Today, Kathy is joined by Mark Warren, MD, MPH, FAED, and their topic is what do we need our medical students to learn about eating disorders. This important conversation sheds some light on how much ground we need to make up in this area.
Why Doctors Hate Their Computers
https://www.newyorker.com/magazine/2018/11/12/why-doctors-hate-their-computers
Mark Warren, MD, MPH, FAED
Dr. Mark Warren is the Chief Medical Officer of the Emily Program, a multistate Eating Disorder Treatment System focused on bringing the most advanced, evidenced based care to clients who are treated in a community of recovery. A graduate of the Johns Hopkins University Medical School, he completed his residency at Harvard Medical School. He is on Faculty at Case Medical School and teaches at University Hospitals of Cleveland and The Cleveland Clinic Foundation. He is a past chair of the Department of Psychiatry at Case Western University’s Mt Sinai Hospital.
Dr. Warren is a Distinguished Fellow of the American Psychiatric Association, a Fellow of the Academy of Eating Disorders, where he co-chairs the SIG in Professionals and Recovery. He is a two-time recipient of the Exemplary Psychiatrist Award of the National Alliance for the Mentally Ill, and a winner of the Woodruff Award. He has published and spoken extensively on Males and Eating Disorders, Professionals and Recovery and DBT and FBT in the treatment of eating disorders.

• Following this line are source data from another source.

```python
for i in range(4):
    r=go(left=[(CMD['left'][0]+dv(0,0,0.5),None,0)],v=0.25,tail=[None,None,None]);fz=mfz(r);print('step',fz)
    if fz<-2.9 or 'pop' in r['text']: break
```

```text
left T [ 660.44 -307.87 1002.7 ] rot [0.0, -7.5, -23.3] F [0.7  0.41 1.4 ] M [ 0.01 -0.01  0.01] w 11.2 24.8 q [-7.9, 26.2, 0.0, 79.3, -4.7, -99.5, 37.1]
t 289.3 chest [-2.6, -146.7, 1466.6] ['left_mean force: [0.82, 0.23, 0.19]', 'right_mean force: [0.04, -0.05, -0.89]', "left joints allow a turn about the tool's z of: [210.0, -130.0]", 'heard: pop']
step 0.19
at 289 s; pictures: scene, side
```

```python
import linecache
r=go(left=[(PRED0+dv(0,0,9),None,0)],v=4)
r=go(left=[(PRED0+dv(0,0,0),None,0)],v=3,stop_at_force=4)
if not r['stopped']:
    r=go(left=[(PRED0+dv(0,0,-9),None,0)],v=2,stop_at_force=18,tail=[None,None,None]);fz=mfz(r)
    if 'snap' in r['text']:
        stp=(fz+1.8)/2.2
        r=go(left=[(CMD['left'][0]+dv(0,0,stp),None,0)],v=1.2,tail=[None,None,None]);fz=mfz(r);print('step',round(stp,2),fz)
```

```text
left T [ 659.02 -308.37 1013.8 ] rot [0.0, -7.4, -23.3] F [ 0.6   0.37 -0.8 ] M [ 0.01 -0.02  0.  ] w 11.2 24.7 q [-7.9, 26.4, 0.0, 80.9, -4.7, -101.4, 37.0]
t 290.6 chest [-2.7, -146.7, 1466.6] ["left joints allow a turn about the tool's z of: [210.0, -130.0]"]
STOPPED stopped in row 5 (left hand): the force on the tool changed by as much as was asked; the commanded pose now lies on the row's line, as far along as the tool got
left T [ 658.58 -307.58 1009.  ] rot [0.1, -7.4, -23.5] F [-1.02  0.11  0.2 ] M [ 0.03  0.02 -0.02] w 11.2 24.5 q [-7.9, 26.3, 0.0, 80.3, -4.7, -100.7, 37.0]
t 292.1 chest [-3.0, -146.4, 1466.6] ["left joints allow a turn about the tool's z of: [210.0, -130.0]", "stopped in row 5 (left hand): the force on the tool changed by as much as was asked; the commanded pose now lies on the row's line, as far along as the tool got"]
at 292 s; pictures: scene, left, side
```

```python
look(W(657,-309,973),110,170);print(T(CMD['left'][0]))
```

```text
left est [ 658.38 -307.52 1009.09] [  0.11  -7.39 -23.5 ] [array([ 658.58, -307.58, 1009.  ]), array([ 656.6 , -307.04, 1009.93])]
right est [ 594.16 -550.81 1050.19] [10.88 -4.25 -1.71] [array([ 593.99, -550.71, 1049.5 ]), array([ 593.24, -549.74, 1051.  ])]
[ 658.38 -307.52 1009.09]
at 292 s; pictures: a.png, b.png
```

Dr. Warren was a founding member and co-chair of the Academy of Eating Disorders Medical Care Standards Committee and serves on the FEAST Medical Advisory Board and the Succeed Foundation Advisory Board. His practice focuses on bringing the most up to date research into the practice of evidence based care for eating disorders in a way that can be translated to multiple locations and multiple populations. He has been recovered from Anorexia Nervosa for a long time and has had a better life than he ever dreamed was possible.